DJ ARRESTED FOR PLAYING EVERYBODY WAS KUNG-FU FIGHTING
FEATURED ARTICLE
Montreal DJ Kalisi Drokko was arrested over the weekend for playing 'Everybody Was Kung-Fu Fighting' at Les Tetons Atomique dance club. “In 2011, a British performer at a pub on the Isle of Wight was arrested for playing the song after a Chinese passer-by took offence,” says Les Tetons Atomique owner Vanessa Vanasse. “That’s not why DJ Kalisi Drokko was arrested. No, she was arrested because the song just isn’t that good. She shouldn’t have played it. She made a bad call and now she has to pay for her crime."
Under Quebec’s recently passed Aural Menace Act, DJs can be arrested for playing awful music. “Quebec is one of the first jurisdictions in the world to take aural hygiene seriously,” says Action Socratique M.P Bell Goodland. “The science is conclusive, the sounds we hear in our day to day lives play an immensely important role in regulating our well being.
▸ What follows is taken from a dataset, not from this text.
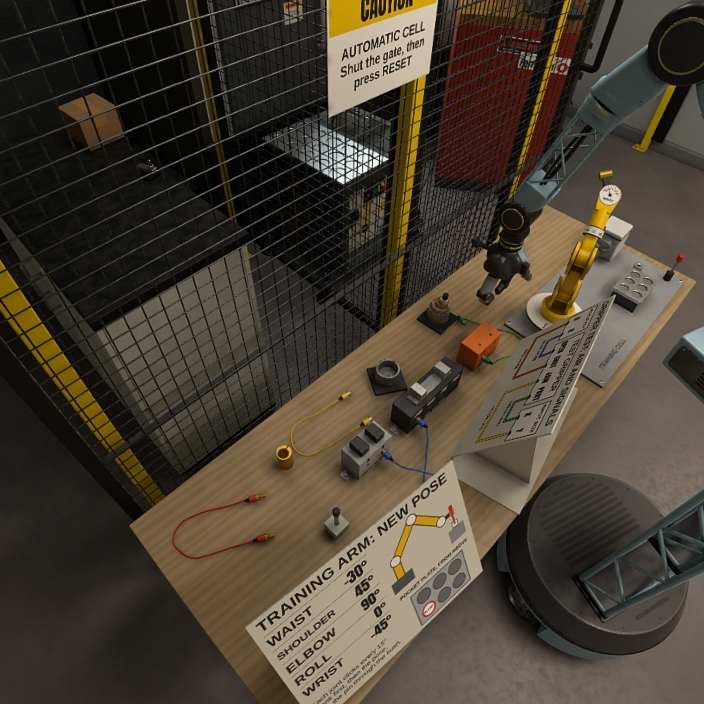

Good music leads to well behaved citizens who are at one with their society, bad music leads to social degeneracy, murder, and soft core pornography. We need to protect ourselves from the consequences of awful songs."
DJ Kalisi Drokko is the first person to be arrested under the act, but won't be the last. "Years ago, such a law would have been considered illiberal, even fascist, but these days laws that limit artistic freedom are championed by people on both the left and right," says professional twitter user Kyle Bonderblach. "Now we understand that artistic freedom is bad for society. We need to place real limits on what people are allowed to say, think, create, and consume. If we don’t set firm boundaries on culture, society will collapse under the chaos and cacophony of free expression. When people are free, they're free to be racist, they're free to be sexist, they're free to be unpleasant, they're free to hurt our feelings, they're free to menace our ears with unpleasant sounds. I like freedom, but not that kind of freedom. This is an issue that both progressives and conservatives now agree on. It's time to limit culture. Quebec's Aural Menace Act is a step in the right direction."